Ален с любопытством взглянул на комиссара, он почувствовал себя задетым. Что надеется понять полицейский, ничего не знающий об их жизни, когда он сам ни черта не может понять?

— Кстати, для какой газеты работает ваша жена?

— Для всех понемножку… Она то, что называется по-английски free lance, иначе говоря, журналист, не связанный с определенной редакцией. Она работает по собственному почину. Принимаясь за статью или серию статей, она уже заранее знает, в какую газету или журнал их предложить. Часто печатается в английских и американских журналах.

— А для вашего еженедельника она что-нибудь делает?

— Вы мне уже задавали этот вопрос. Нет. Это не ее жанр.

— У вас есть адвокат, господин Пуато?

— Разумеется.

— В таком случае, может быть, вы попросите его сегодня вечером или завтра утром связаться со мной? Комиссар с облегчением вздохнул и поднялся.

— Я попрошу вас пройти в соседнюю комнату. Вы повторите свои основные показания, а стенограф их зафиксирует.
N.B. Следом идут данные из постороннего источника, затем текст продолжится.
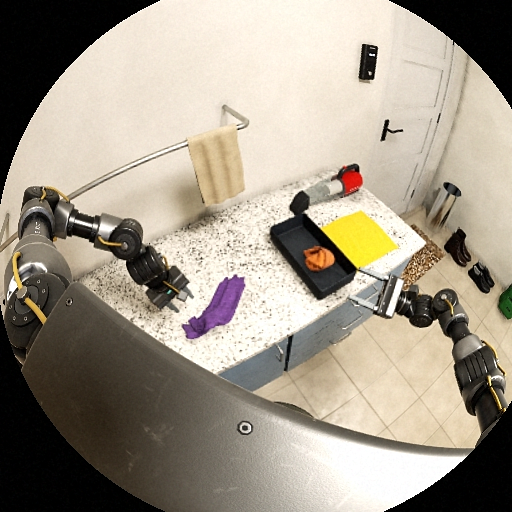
Как это до него сделал Бланше. И что Бланше мог им рассказать? Интересно, как он вынес это унижение? Занимать такой видный пост во Французском банке и попасть на допрос к полицейскому!

Комиссар открыл дверь.

— Жюльен, сейчас господин Пуато изложит вам вкратце свои показания. Вы их зафиксируете, а завтра в течение дня он зайдет их подписать. Мне уже давно пора домой.

Он повернулся к Алену:

— Простите, господин Пуато, что задержал вас. До завтра.

— Когда я увижу жену?

— Это уже дело следователя.

— Где она будет ночевать?

— Внизу, в камерах предварительного заключения.

— Могу я передать ей что-нибудь из вещей, может быть, белье, предметы туалета?

— Если хотите. Но обычно, в первую ночь… Он не закончил фразы.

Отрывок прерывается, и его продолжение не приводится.